In deze zaak heeft de werknemer, wonende in Duitsland, cassatie ingesteld tegen een beschikking van het gerechtshof Arnhem-Leeuwarden. De werknemer, vertegenwoordigd door advocaat K. Teuben, verzocht om vernietiging van de beschikking van het hof, waarin zijn klachten over de eerdere uitspraak niet werden gehonoreerd. De werkgeefster, Urenco Nederland B.V., vertegenwoordigd door advocaat A.C. van Schaick, heeft verzocht het cassatieberoep te verwerpen. De plaatsvervangend Procureur-Generaal F.F. Langemeijer heeft in zijn conclusie ook tot verwerping van het cassatieberoep geadviseerd.
De Hoge Raad heeft het procesverloop in feitelijke instanties in acht genomen, waaronder eerdere beschikkingen van de kantonrechter te Almelo en het gerechtshof Arnhem-Leeuwarden. De Hoge Raad heeft de klachten van de werknemer beoordeeld en geconcludeerd dat deze niet kunnen leiden tot vernietiging van de beschikking van het hof. De Hoge Raad heeft geen verdere motivering gegeven, aangezien het niet nodig was om vragen te beantwoorden die van belang zijn voor de eenheid of ontwikkeling van het recht, zoals vermeld in artikel 81 lid 1 van de Wet op de rechterlijke organisatie.

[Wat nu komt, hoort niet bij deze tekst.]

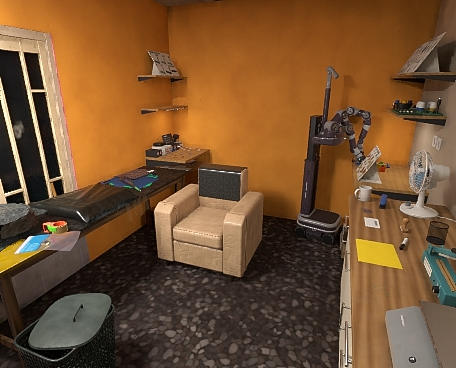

In de beslissing heeft de Hoge Raad het beroep van de werknemer verworpen en hem veroordeeld in de kosten van het geding in cassatie, die zijn begroot op € 899,07 aan verschotten en € 1.800,-- voor salaris, vermeerderd met wettelijke rente indien deze kosten niet binnen veertien dagen na de uitspraak zijn voldaan. De beschikking is gegeven op 18 juni 2021 door de vicepresident en raadsheren van de Hoge Raad.